But then something remarkable happened. As I was browsing at Motto, making notes of interesting things they stock -- a book called L'Humanisme de Michel Foucault quirkily illustrated by Isabelle Boinot (whose work is really quite reminiscent of Shrigley's), some short stories art critic Jeff Rian wrote about Paris for Purple magazine (Purple Years, which in fact you can download for free as a PDF file here), a book by Margot Zanni about film locations rather excellently designed by Swiss designer Corinne Zellweger (it made me want to produce a much more illustrated and designed book next time), a British magazine called The Mock which proclaims, in its second edition, that anecdote is the new theory (you can read the issue free online here), and the gorgeously-designed (by Zak Kyes, natch) Exhibition Prosthetics co-published by Bedford Press and Sternberg -- I was suddenly attacked by a small black kitten.



Akiko Watanabe, who runs Motto, has just acquired this captivating beast -- a white-pawed small black cat, two months old, with huge pupils and a miniaturised instinct to murder. For this kitten (I didn't discover its name), Motto's piles of arty, gorgeous, intelligent and obscure books are nothing more than rocky outcrops in a tiny landscape, a "killing fields" populated by "mice" and "birds" evoked by a playful customer's wriggling, darting hands. For the kitten, a free handout advertising an art event, rattled in the air overhead, is enough to make a half-convincing sparrow.

Like a masturbating internet-user or the audience at a Keiji Haino concert (I saw one last night), the kitten is willing to suspend its disbelief in the interests of having a more exciting and fulfilling life. Yes, that's almost a real naked woman on my screen! Yes, Haino really is flexing, thrashing and swishing his blond mane around in an orgiastic access of Bacchic excess, and not faking or formularising it! Yes, that really is a sparrow, flying around the shop at such a low height that I could plausibly catch, kill and eat it, staining my furry black kitten lips with warm, red bird blood!

While the kitten calculated this, I was calculating myself. "If I make a short video of this kitten," I reasoned, "I could post it to YouTube, and in no time at all rack up something like eight million views.
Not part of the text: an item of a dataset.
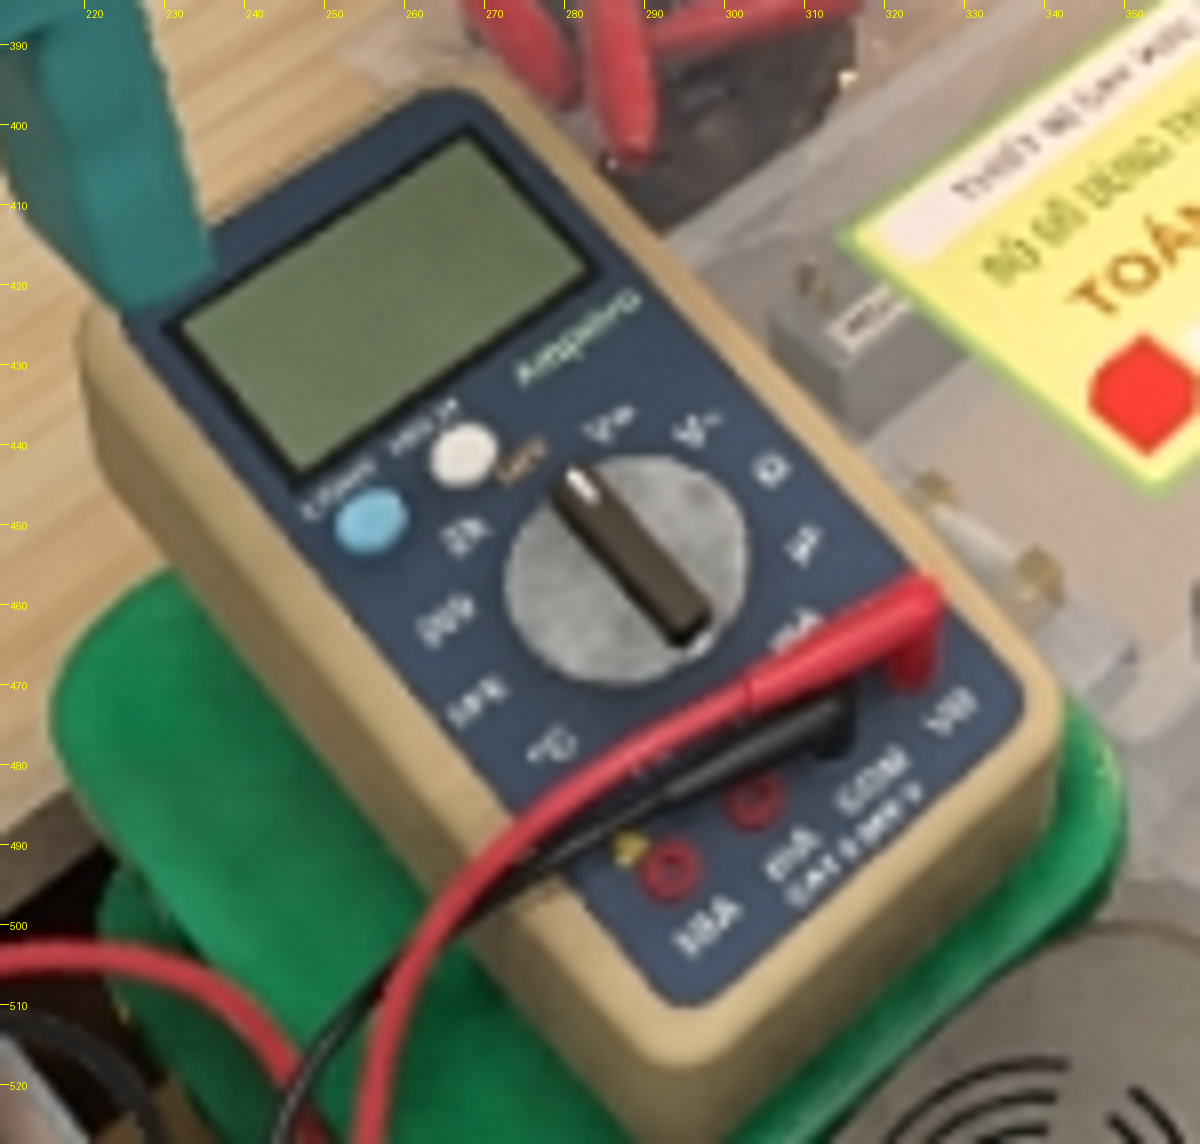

Because kittens -- along with Magibon not even bothering to hide her product placement -- are what YouTube users love more than anything else!" Then, I calculated, I could simply add the URL for Motto Distribution and I'd be transforming the Motto kitten into a very successful and effective viral sock puppet ad.

What would be in it for me? Well, I'd find a populist peg to hang an unpopular blog entry on, for a start. Look, a kitten! But also, by making a free viral ad for Motto, I'd lessen my guilt about the freeloading way I tend to use the store myself: browsing the interesting paper publications Akiko has curated, noting the most intriguing names and URLs, then going home and downloading free PDFs and JPGs of the stuff off the internet. Look, everyone! A kitten! At Motto!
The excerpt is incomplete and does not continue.